Univariate Cox regression analysis performed at different HIF1α H-score cut points indicated that low HIF1α expression was numerically associated with better PFS, LRC and OS in the CRT group (Supplementary Table 5A). Unadjusted analyses using the median cut point showed that the low HIF1α expression was significantly associated with better LRC [HR (95% CI) = 0.58 (0.38–0.89), P = 0.011] as well as OS [HR (95% CI) = 0.62 (0.42–0.91), P = 0.016], and showed a trend towards improved PFS [HR (95% CI) = 0.69 (0.47–1.01), P = 0.053, Fig. 2a–c]. EGFR expression (membrane or cytoplasmic) studied at different cut points including the median did not associate with PFS, LRC or OS in the CRT group (Supplementary Table 5B, C). Patients with negative pEGFRY1068 status showed improved PFS compared to patients with positive pEGFRY1068 [HR (95% CI) = 0.63 (0.40–1.0), P = 0.048, Fig. 2d]; similar difference was not observed in LRC or OS (Supplementary Table 6). pEGFRY1173 and EGFR–FISH status did not show any association with the clinical outcomes (Supplementary Table 6). Multivariable analysis adjusted for confounding variables with a univariate P < 0.20 in Supplementary Table 7 (age, clinical stage and site of tumour) identified low HIF1α as an independent prognostic biomarker for improved PFS [HR (95% CI) = 0.62 (0.42–0.93), P = 0.020], LRC [HR (95% CI) = 0.56 (0.37–0.86), P = 0.007] and OS [HR (95% CI) = 0.63 (0.43–0.93), P = 0.019] in the CRT group (Table 2). Further validation by bootstrap-resampling method confirmed the prognostic effect of HIF1α; low HIF1α was significantly associated with better outcomes [PFS: HR (95% CI) = 0.64 (0.43–0.96), P = 0.031, c index (95% CI) = 0.61 (0.55–0.66); LRC: HR (95% CI) = 0.58 (0.37–0.89), P = 0.012, c index (95% CI) = 0.62 (0.56–0.68); OS: HR (95% CI) = 0.63 (0.42–0.94), P = 0.025, c index (95% CI) = 0.60 (0.54–0.65)] in the CRT group. We did not find significant association between any of the studied biomarkers and clinical outcomes among patients in the NCRT group (Supplementary Table 8).

Fig. 2

Prognostic value of HIF1α and pEGFRY1068.

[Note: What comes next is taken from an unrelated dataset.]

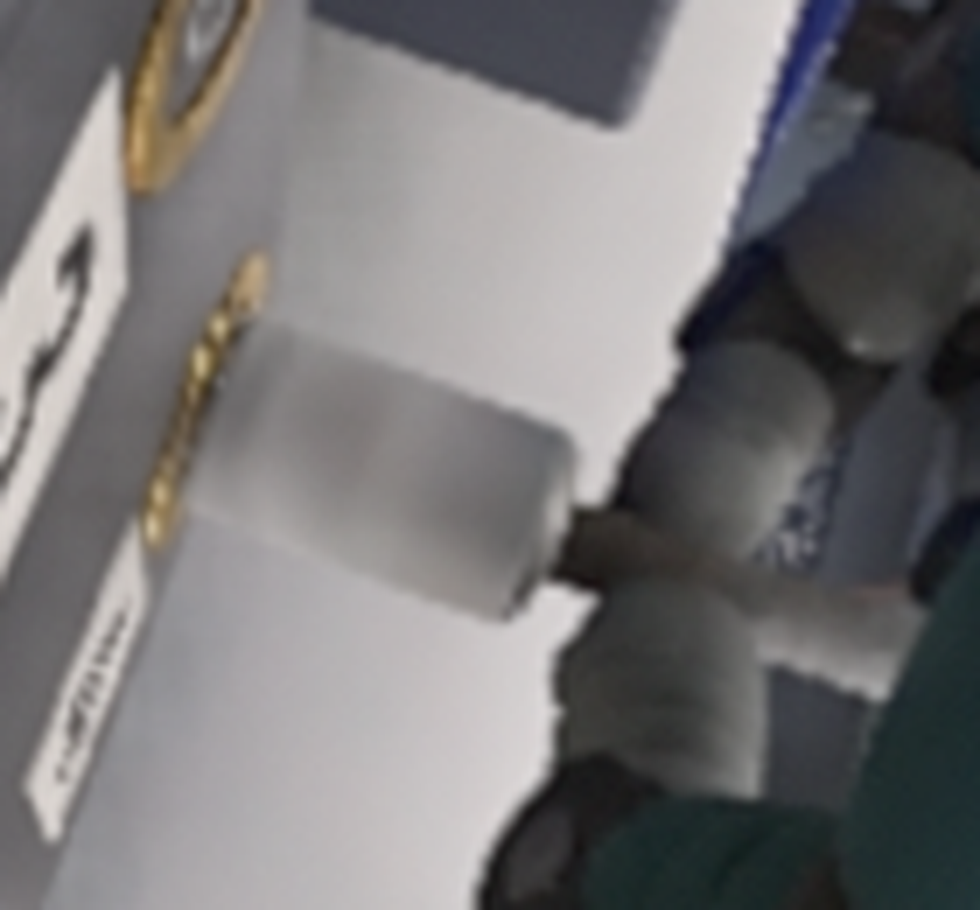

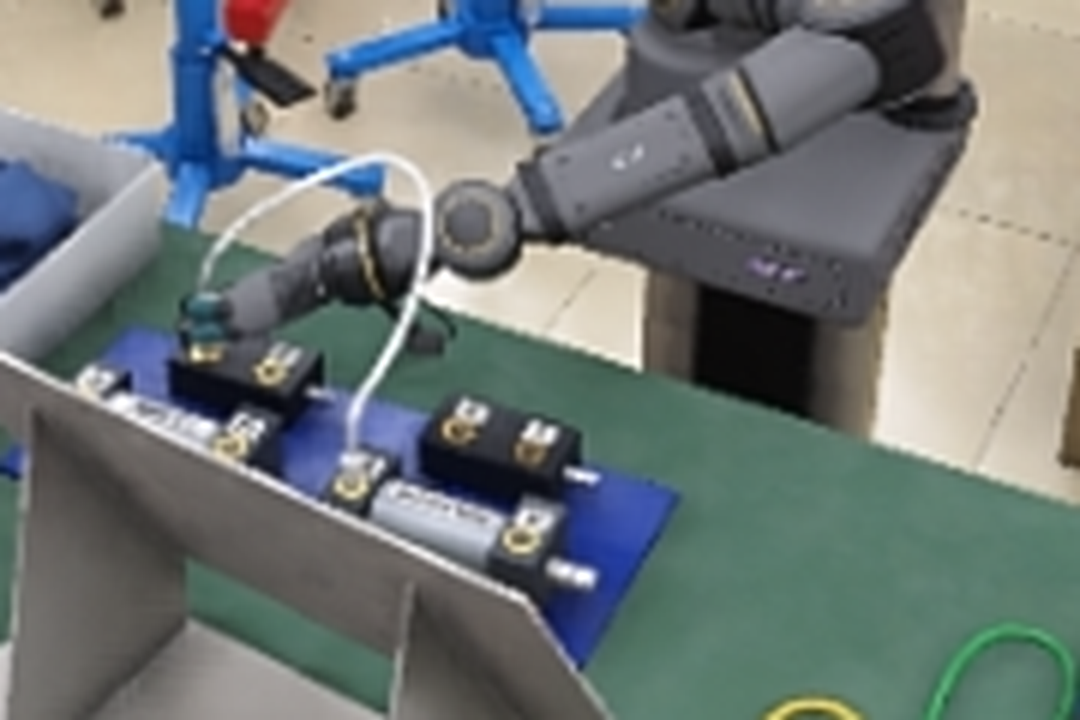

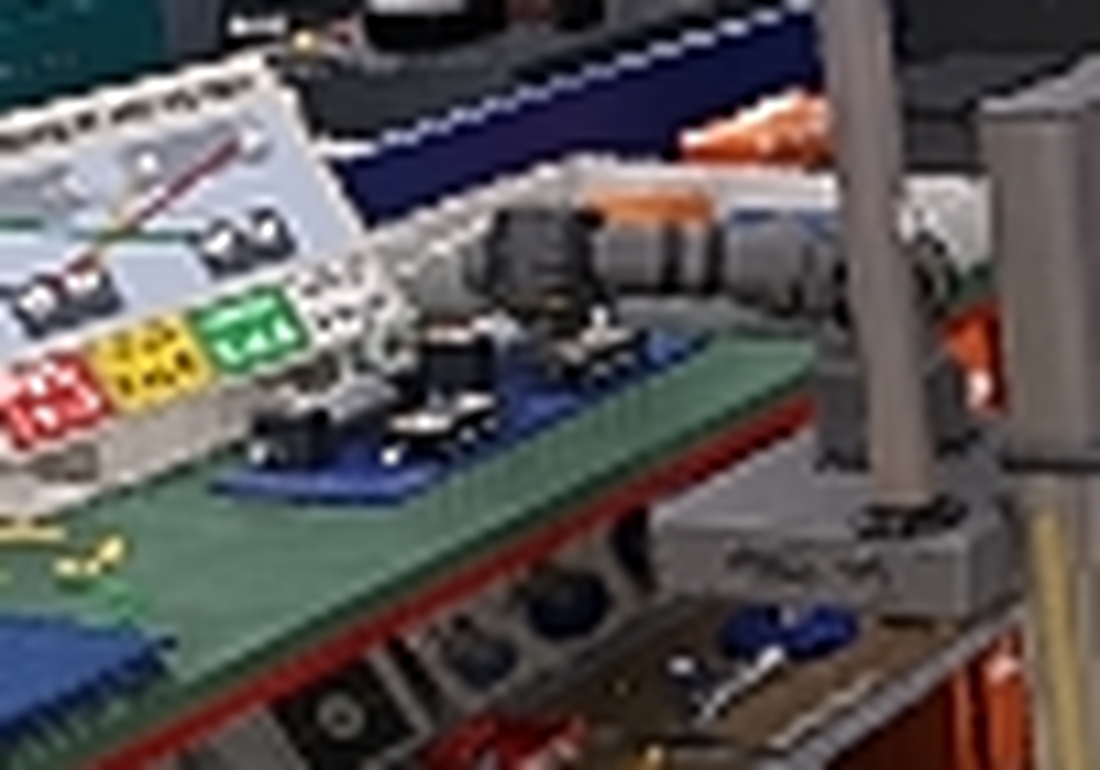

Kaplan–Meier curves showing PFS (a), LRC (b), OS (c) according to HIF1α expression status and PFS (d) according to pEGFRY1068 status in the CRT group; HR   hazard ratio, CI   confidence interval, PFS progression-free survival, LRC locoregional control, OS overall survival, CRT cisplatin radiation.

Table 2

Prognostic significance of clinical parameters and biomarkers in the cisplatin-radiation group.

Variables	Univariate Cox analysis		Multivariable Cox analysis*
	HR (95% CI)	P value	HR (95% CI)	P value
Progression-free survival (PFS)
Age (below 60 vs 60 & above)	1.46 (0.94–2.28)	0.092	1.56 (0.97–2.52)	0.066
#Clinical stage (III vs IV)	0.48 (0.30–0.78)	0.003	0.41 (0.24–0.71)	0.001
Site of tumour (oropharynx vs others)	1.74 (1.19–2.56)	0.004	–	–
pEGFRY1068 (negative vs positive)	0.63 (0.40–1.0)	0.048	–	–
pEGFRY1173 (negative vs positive)	0.74 (0.48–1.14)	0.17	–	–
HIF1α (low vs high)	0.69 (0.47–1.01)	0.053	0.62 (0.42–0.93)	0.020
Locoregional control (LRC)
Age (below 60 vs 60 & above)	1.49 (0.91–2.43)	0.111	1.57 (0.96–2.56)	0.075
#Clinical stage (III vs IV)	0.43 (0.25–0.75)	0.003	0.39 (0.22–0.67)	0.001
Site of tumour (oropharynx vs others)	1.58 (1.05–2.40)	0.030	–	–
HIF1α (low vs high)	0.58 (0.38–0.89)	0.011	0.56 (0.37–0.86)	0.007
Overall survival (OS)
Age (below 60 vs 60 & above)	1.59 (1.0–2.53)	0.049	1.65 (1.10–2.38)	0.036
#Clinical stage (III vs IV)	0.64 (0.40–1.00)	0.051	–	–
Site of tumour (oropharynx vs others)	1.62 (1.10–2.37)	0.014	1.62 (1.10–2.38)	0.015
HIF1α (low vs high)	0.62 (0.42–0.91)	0.016	0.63 (0.43–0.93)	0.019

HR hazard ratio, CI confidence interval, (–) data not available.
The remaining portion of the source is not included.